As a tech demo for generative AI, it makes sense. AI is increasingly good at recognizing and describing images, and one of generative AI’s greatest strengths is writing in a particular style (particularly one as laden with cliches as peppy social media image captions). 

But ignore the AI part and think of this purely as a smartphone feature, and I think it’s utterly baffling. How on earth have we gotten to a point where it makes sense for a smartphone to draft our personal social media posts for us? What’s the point? If you’re asking a machine to draft an image caption for a photo, then why are you publishing the caption in the first place? What are we doing here?

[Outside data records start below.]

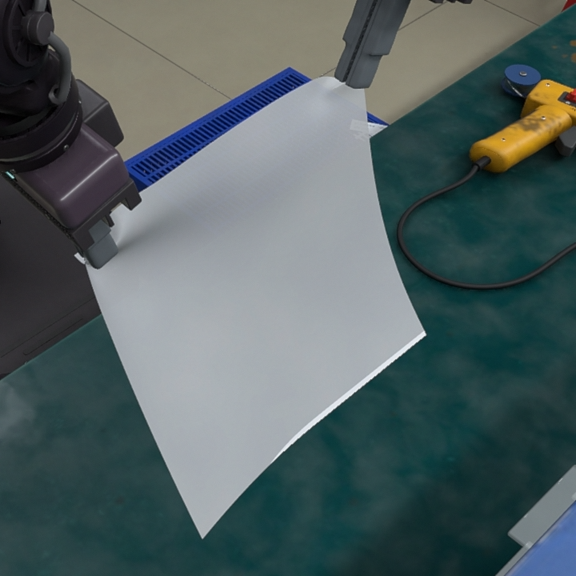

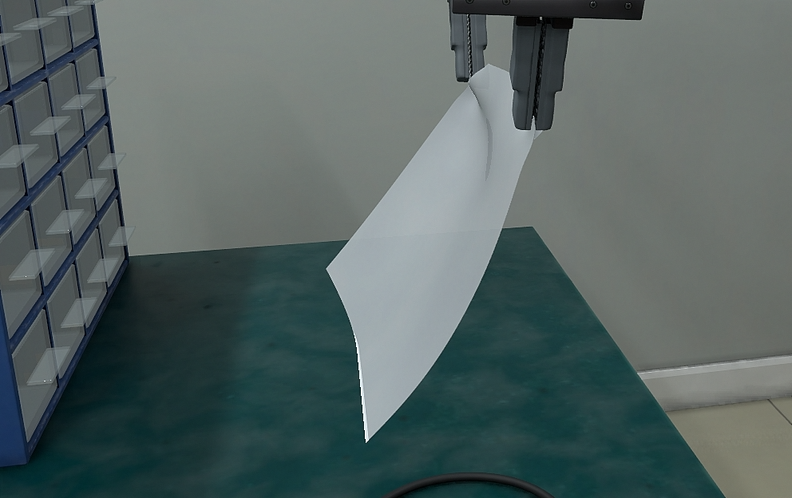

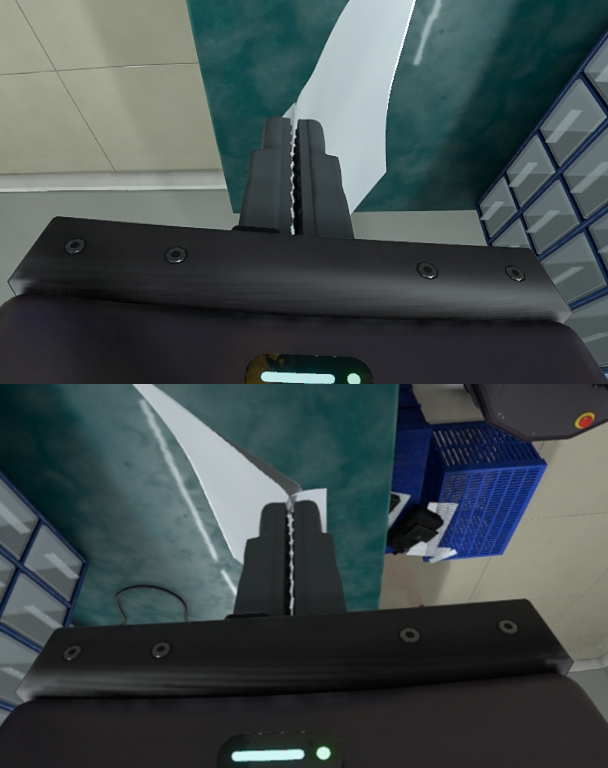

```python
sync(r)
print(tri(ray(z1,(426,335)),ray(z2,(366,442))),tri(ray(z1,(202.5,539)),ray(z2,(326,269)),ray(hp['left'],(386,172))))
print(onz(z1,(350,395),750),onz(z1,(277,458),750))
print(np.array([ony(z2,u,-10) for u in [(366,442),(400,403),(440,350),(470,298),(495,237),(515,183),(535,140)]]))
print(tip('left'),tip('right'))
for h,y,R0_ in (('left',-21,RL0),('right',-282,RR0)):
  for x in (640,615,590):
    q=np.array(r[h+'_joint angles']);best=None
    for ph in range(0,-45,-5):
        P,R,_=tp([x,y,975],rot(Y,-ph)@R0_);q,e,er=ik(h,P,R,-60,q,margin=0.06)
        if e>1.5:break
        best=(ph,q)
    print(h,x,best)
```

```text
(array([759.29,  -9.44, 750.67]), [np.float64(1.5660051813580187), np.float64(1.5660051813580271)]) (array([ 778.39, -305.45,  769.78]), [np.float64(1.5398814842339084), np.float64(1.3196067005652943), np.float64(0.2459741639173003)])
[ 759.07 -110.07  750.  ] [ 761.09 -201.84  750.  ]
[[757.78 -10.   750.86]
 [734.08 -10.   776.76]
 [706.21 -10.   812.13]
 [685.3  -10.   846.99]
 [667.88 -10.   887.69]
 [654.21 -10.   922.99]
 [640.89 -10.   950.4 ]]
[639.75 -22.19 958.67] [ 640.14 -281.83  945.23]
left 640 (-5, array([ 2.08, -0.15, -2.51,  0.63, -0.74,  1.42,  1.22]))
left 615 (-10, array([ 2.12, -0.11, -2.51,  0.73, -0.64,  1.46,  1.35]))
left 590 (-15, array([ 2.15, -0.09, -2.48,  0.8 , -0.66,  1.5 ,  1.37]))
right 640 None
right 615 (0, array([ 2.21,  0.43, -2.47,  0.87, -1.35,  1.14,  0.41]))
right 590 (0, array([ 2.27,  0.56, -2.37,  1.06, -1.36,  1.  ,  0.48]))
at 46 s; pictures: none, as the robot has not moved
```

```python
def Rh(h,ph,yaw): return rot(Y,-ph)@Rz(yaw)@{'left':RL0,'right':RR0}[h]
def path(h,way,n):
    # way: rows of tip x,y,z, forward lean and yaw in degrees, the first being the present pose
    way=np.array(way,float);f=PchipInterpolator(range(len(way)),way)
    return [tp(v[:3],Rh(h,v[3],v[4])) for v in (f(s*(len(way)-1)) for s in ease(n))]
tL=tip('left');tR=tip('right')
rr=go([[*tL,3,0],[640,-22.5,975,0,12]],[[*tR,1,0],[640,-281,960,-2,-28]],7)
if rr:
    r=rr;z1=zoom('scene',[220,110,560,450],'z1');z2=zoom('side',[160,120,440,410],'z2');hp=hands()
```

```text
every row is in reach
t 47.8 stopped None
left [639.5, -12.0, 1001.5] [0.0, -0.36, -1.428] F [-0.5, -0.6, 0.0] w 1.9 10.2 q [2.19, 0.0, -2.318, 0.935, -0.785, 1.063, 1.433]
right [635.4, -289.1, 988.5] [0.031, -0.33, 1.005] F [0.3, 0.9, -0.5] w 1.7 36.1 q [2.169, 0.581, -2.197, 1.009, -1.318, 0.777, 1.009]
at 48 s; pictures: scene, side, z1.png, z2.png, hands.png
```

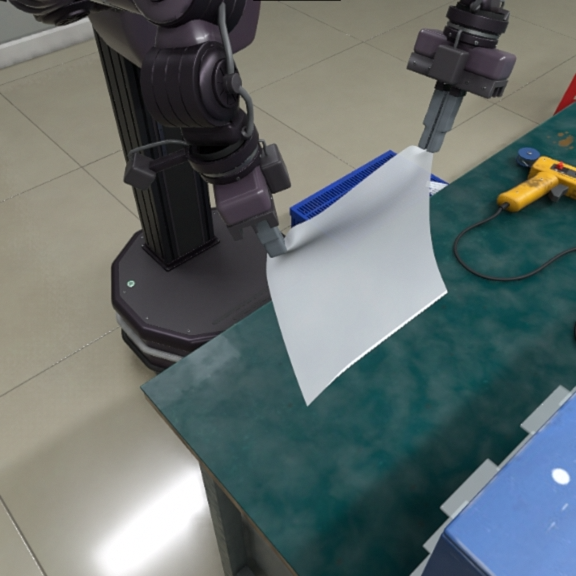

I have a theory, and it’s that — in the absence of a killer app for generative AI — Google is throwing features at a wall and seeing what sticks. It feels like the search giant has a hammer labeled “generative AI,” and its search for nails is taking the company to weird places. And that’s before we get into the messy implications of building generative AI directly into Google Photos. 

All of which begs the question: who is Google trying to impress with all this talk of AI? Obviously, to some extent, having an “AI-powered smartphone” is appealing to potential customers. ChatGPT wasn’t an overnight success for nothing, and clearly, there’s some appetite to see what the AI fuss is all about. 

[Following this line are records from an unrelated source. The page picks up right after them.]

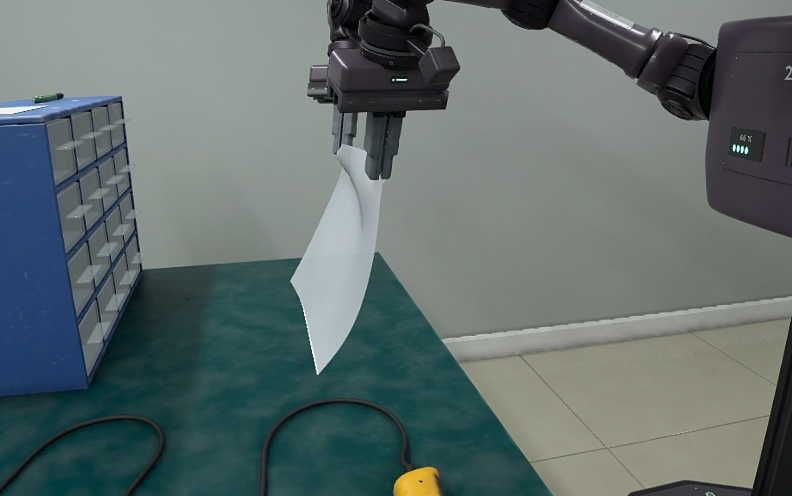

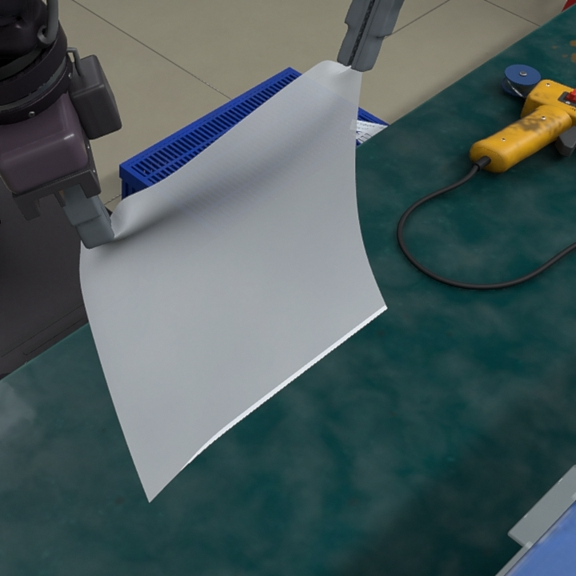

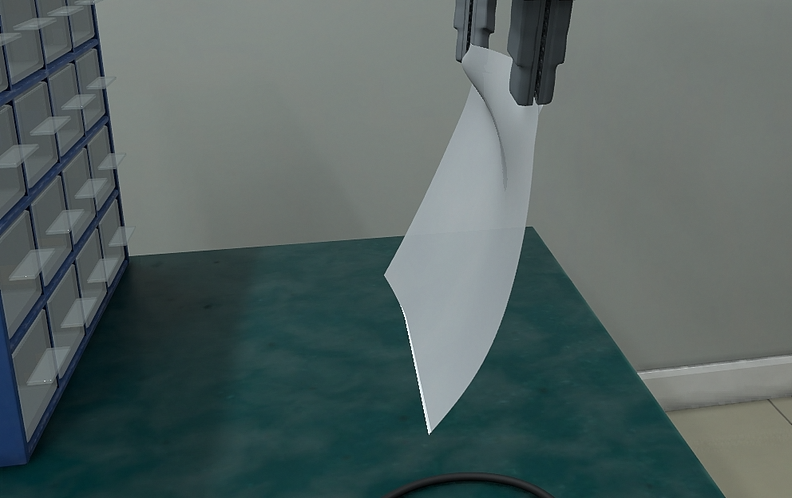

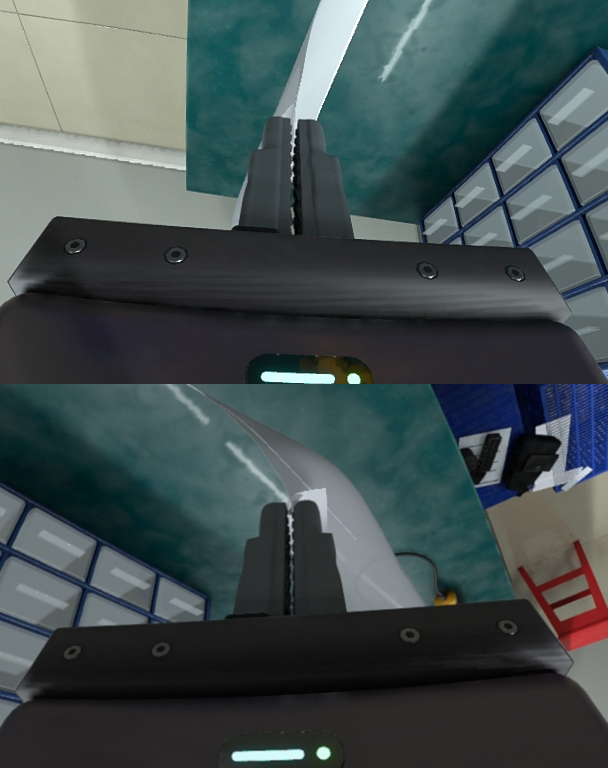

But I don’t think that’s the whole story, not when you say the phrase “AI” more than once every 1 minute and 15 seconds, on average, during a smartphone launch, and not when one of your biggest competitors (Apple) avoids saying it entirely. 

If anything, it seems to reflect an anxiety at Google to avoid being seen as left behind in the maelstrom of AI hype. When Microsoft announced it was integrating generative AI into Bing, CEO Satya Nadella positioned it as a direct shot across the bow at Google. “I hope that, with our innovation, they will definitely want to come out and show that they can dance,” Nadella said. “And I want people to know that we made them dance.” Since then, Google has enthusiastically tap-danced through every one of its presentations.

None of this is a problem for Pixel owners or would-be buyers of Google’s hardware. But while Google can call itself an AI company all it likes, people ultimately just want phones filled with useful features. At a certain point, it risks putting the AI technology cart in front of the feature horse.